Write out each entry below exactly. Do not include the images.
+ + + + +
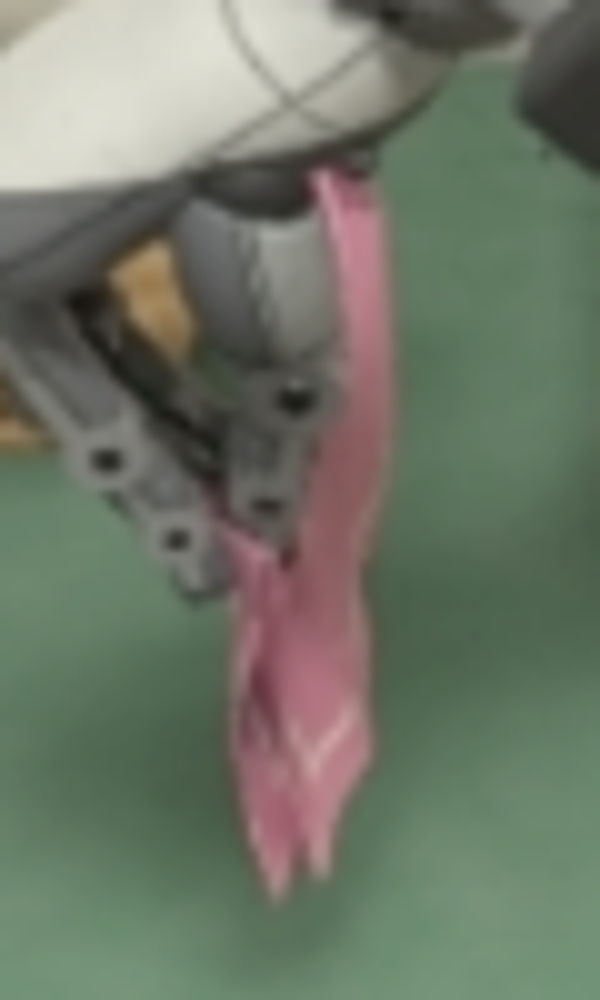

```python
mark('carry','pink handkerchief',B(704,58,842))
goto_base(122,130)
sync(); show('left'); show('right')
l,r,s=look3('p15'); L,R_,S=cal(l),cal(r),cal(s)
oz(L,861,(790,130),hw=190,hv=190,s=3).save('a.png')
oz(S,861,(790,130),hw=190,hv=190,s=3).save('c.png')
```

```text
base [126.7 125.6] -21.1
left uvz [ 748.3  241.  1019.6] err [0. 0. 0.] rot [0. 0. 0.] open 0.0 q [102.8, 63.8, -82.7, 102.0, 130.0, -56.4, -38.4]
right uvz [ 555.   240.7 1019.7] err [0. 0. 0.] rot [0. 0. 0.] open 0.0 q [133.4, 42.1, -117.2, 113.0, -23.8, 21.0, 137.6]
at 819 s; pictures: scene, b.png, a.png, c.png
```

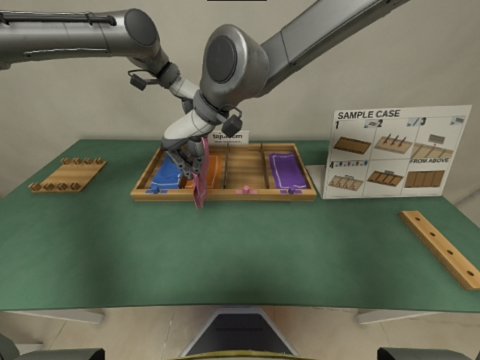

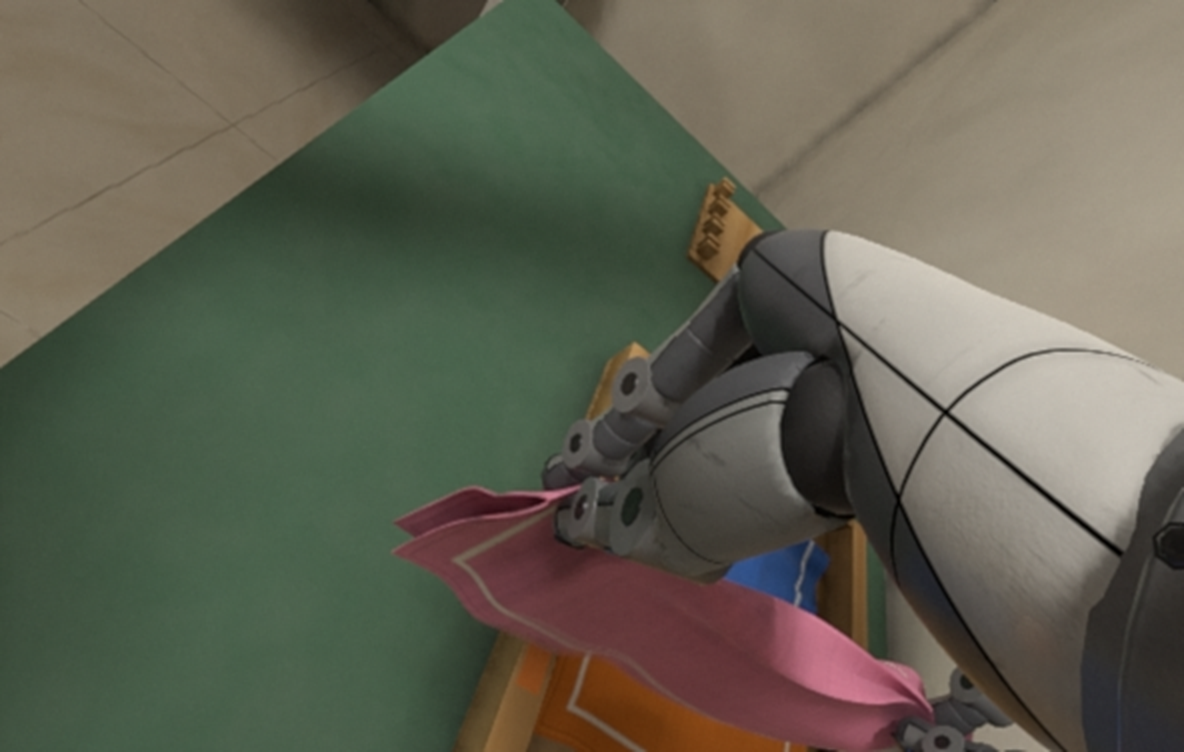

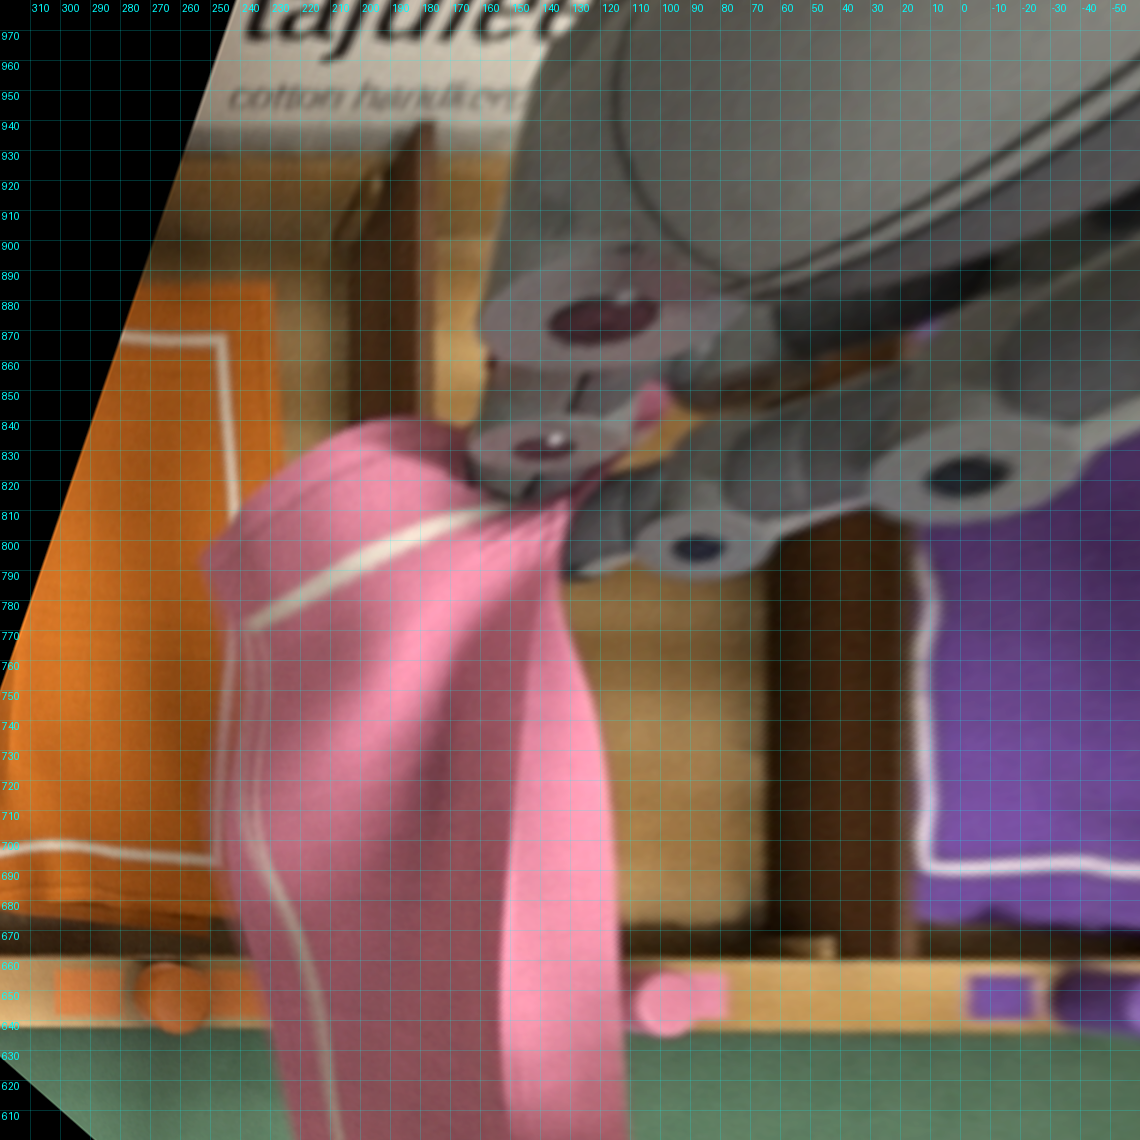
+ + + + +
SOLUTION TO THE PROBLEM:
```python
mark('carry','pink handkerchief',B(704,58,842))
goto_base(122,130)
sync(); show('left'); show('right')
l,r,s=look3('p15'); L,R_,S=cal(l),cal(r),cal(s)
oz(L,861,(790,130),hw=190,hv=190,s=3).save('a.png')
oz(S,861,(790,130),hw=190,hv=190,s=3).save('c.png')
```

```text
base [126.7 125.6] -21.1
left uvz [ 748.3  241.  1019.6] err [0. 0. 0.] rot [0. 0. 0.] open 0.0 q [102.8, 63.8, -82.7, 102.0, 130.0, -56.4, -38.4]
right uvz [ 555.   240.7 1019.7] err [0. 0. 0.] rot [0. 0. 0.] open 0.0 q [133.4, 42.1, -117.2, 113.0, -23.8, 21.0, 137.6]
at 819 s; pictures: scene, b.png, a.png, c.png
```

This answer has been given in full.